ShuffleDetect: Detecting Adversarial Images against Convolutional Neural Networks

Appl. Sci. 2023, 13(6), 4068; https://doi.org/10.3390/app13064068
by Raluca Chitic 1,*, Ali Osman Topal 2,* and Franck Leprévost 2
Reviewer 1: Anonymous
Reviewer 2: Anonymous
Appl. Sci. 2023, 13(6), 4068; https://doi.org/10.3390/app13064068
Submission received: 3 February 2023 / Revised: 28 February 2023 / Accepted: 20 March 2023 / Published: 22 March 2023
(This article belongs to the Section Computing and Artificial Intelligence)

Round 1

Reviewer 1 Report

1. The paper's title is "Detecting Adversarial Images against Convolutional Neural Networks". Detection is an important aspect that should be measured by accuracy. In the entire manuscript, accuracy has not been measured. This dilutes the verification of the proposed work. 

2. The comparison with existing related work must be tabulated based on accuracy.

3. Introduction section is extremely poor. sufficient literature must be included.

4.  In abstract, the authors have not included the problem statement.

5. authors have taken the Evaluation criteria from [16] and not compared which not justifying. 

6.  As claimed in conclusion section, proposed ShuffleDetect achieves an average FPR of 32.7%, an average DR of 100% for the adversarial 684 images obtained by targeted attacks. It is doubtful results, clarification is required.
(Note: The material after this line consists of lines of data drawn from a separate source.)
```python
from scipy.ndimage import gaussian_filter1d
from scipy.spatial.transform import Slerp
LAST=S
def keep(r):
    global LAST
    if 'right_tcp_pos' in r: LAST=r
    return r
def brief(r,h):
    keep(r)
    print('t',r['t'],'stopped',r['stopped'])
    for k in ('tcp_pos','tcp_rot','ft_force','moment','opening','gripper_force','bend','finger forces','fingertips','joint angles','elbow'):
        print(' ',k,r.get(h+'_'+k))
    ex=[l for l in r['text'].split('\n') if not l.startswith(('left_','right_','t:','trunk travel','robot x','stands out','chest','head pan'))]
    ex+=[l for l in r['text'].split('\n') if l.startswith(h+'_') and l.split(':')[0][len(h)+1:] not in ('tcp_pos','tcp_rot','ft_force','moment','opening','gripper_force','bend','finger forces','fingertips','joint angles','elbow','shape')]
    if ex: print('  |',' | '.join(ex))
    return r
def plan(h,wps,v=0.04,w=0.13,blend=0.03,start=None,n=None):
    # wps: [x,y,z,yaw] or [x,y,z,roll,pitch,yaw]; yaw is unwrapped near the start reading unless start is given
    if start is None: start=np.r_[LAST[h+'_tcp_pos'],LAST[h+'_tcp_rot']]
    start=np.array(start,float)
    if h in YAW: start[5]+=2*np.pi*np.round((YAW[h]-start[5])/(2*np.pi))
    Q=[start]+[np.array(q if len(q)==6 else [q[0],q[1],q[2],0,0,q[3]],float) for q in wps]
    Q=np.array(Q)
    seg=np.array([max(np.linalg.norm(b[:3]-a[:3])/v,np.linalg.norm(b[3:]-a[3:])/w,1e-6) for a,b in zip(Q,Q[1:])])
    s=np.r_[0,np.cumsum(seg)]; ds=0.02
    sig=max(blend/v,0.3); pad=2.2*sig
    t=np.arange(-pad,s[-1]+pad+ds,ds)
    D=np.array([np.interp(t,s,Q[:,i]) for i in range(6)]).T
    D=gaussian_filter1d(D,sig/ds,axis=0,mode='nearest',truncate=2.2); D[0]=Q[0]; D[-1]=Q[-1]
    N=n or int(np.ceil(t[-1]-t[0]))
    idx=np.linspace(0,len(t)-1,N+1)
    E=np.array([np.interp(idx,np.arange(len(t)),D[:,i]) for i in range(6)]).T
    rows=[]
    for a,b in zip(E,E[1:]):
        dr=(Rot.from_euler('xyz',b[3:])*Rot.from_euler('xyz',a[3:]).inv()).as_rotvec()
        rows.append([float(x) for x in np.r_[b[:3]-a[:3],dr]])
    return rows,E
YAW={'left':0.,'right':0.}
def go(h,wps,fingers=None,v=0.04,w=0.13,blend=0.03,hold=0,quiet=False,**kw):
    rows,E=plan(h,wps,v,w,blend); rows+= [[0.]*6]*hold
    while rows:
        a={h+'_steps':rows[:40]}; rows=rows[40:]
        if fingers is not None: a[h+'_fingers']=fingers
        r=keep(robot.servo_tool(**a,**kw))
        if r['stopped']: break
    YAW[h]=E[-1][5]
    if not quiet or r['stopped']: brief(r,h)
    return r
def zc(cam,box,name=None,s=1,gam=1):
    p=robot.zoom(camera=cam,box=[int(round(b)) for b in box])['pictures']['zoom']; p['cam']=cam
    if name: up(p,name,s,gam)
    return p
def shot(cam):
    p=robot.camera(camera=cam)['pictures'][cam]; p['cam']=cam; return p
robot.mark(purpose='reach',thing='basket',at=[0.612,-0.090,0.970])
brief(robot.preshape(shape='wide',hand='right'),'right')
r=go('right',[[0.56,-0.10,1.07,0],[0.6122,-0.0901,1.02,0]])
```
7. Revision of the language of the manuscript is required.

8. "the performance of 8 ShuffleDetect is intrinsically". which parameter is responsible for intrinsic performace evaluation and why? also include extrinsic parameters like mean opinion score

9.  Experiments show that ShuffleDetect is an easy-to-implement, very fast, 9 and close to the memory-free detector, that achieves high detection rates and low false positive rates.

 

a) How "easy-to-implement" ? Include into the manuscript

b) very fast? compare with literature

c)high detection rates? compare with literature

d) low false positive rates? compare with literature

Also make sure to compare the results on same dataset as in literature

 

10. Rth = 0.51 is selected for most applications. which is dataset baised. Test the same for other dataset as well

 

 

 

Author Response

Please see the attachment.

Author Response File: Author Response.pdf

Reviewer 2 Report

This paper proposes a novel unsupervised approach for detecting adversarial image attacks against Convolutional Neural Networks (CNNs) called "ShuffleDetect". The method involves dividing an input image into non-overlapping patches and shuffling them according to permutations. The proportion of permutations for which the CNN classifies the unshuffled input image and the shuffled image into different categories is counted. If this proportion exceeds a threshold value, the image is declared adversarial.

The paper shows that the method is efficient, taking fewer than 100 "shuffling" permutations to get good results, with fairly low memory and computational overheads and moreover easy-to-implement with high detection rates and low false positive rates. 

The paper is generally well-written but it ought to be proof-read by a native speaker to correct a few syntactic errors which occasionally hamper intelligibility. Even the abstract is not quite error-free "close to the memory-free detector" should be "close to a memory-free detector" or "close to being a memory-free detector". Some sentences are unclear and seem to have words or symbols missing. For example, "...by first extracting the dominating category Dom(I) in which sorts I" and "... requires from the dominating category Dom(sh(I, σ)) in which sorts the shuffled image" (both on page 2), which are neither grammatical nor meaningful as written (in which what sorts what?).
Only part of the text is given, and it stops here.